Alle Gründe, die nach herrschender Meinung angeblich für die Maßgeblichkeit des im Hintergrund des Verfahrens stehenden materiell-rechtlichen Anspruchs stehen, streiten in Wahrheit für eine streitwertmäßige Privilegierung des selbständigen Beweisverfahrens. Gerade weil den Parteien ein gesondertes Verfahren zur Verfügung gestellt wird, das im günstigen Falle zu einer außerprozessualen Erledigung ihres Streits führen kann, ist es naheliegend, dieses Verfahren auch wertmäßig günstiger zu gestalten, als den normalen Hauptsachprozess. Hingegen ist der Gesichtspunkt, Anwälten einen Gebührenanreiz zu verschaffen, an diesem Verfahren mitzuwirken, bereits mit § 48 BRAGO berücksichtigt. Für die gerichtliche Festsetzung des Streitwertes ist dies ein untauglicher Gesichtspunkt (anders aber wohl etliche Vertreter der herrschenden Meinung: OLG Köln, 7.ZS, ZfBR 2000, 123 (?); Ulbrich und Luz in Anmerkung zu OLG Bamberg, BauR 1993, 371).

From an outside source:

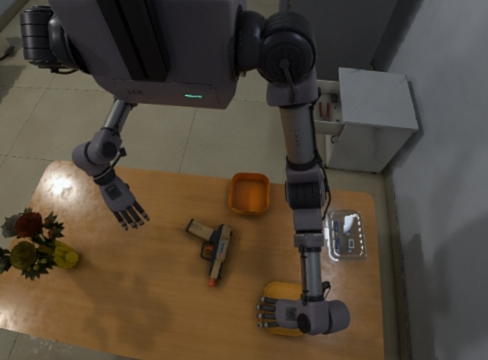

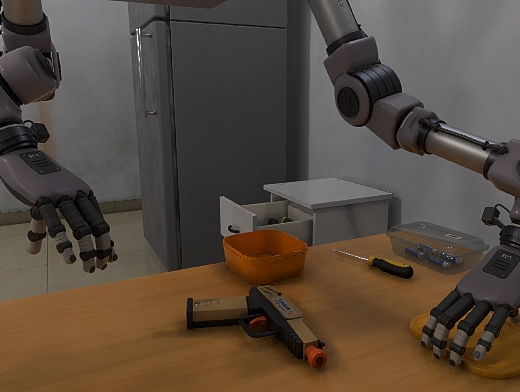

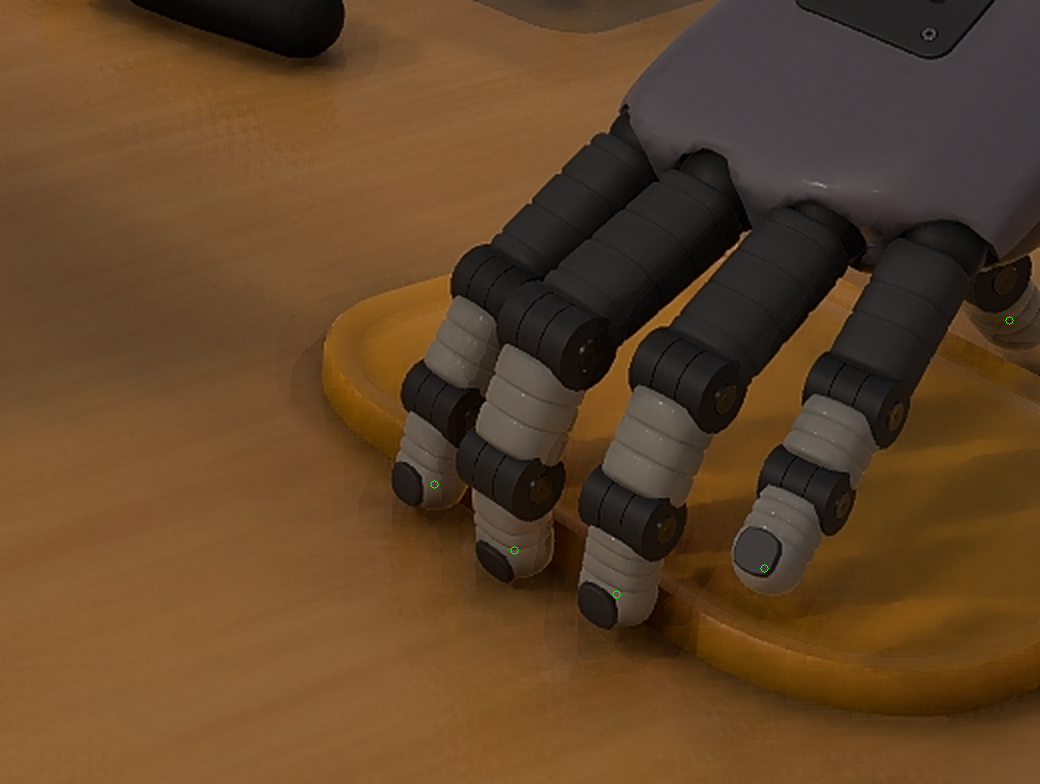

3. Für den vorliegenden Fall ergibt sich daraus folgendes:
Die Antragstellerin hat in ihrem Antrag die voraussichtlichen Kosten für die Mängelbeseitigung an den zwei Reinwasserbehältern in der Hugo-Junkers-Kaserne in Krummenort und für den weiteren Reinwasserbehälter auf dem Nato-Flugplatz Hohn mit 70.000 DM geschätzt. Grundlage hierfür war ersichtlich der Kostenvoranschlag der Antragsgegnerin vom 11. April 2000 (Bl. 47 f. = ASt 7). Eigene Gutachten oder Kostenvoranschläge Dritter hat die Antragstellerin nicht eingeholt. Deshalb ist mit dem Landgericht davon auszugehen, dass dieser von der Antragstellerin ausdrücklich als vorläufig bezeichnete Wert nicht der zutreffende Ausgangspunkt für die Streitwertfestsetzung dieses Verfahrens ist, sondern das tatsächliche Ergebnis der durchgeführten Begutachtung. Nach dem Gutachten der Sachverständigen Prof. Dr.- Ing. Haase vom 08. November 2002 ist zur Sanierung der drei Reinbehälter ein Betrag von 92.250 € erforderlich (64.250 € Krummenort sowie weitere 28.000 € Hohn).
Der zutreffende Streitwert war deshalb auf 46.125 € festzusetzen.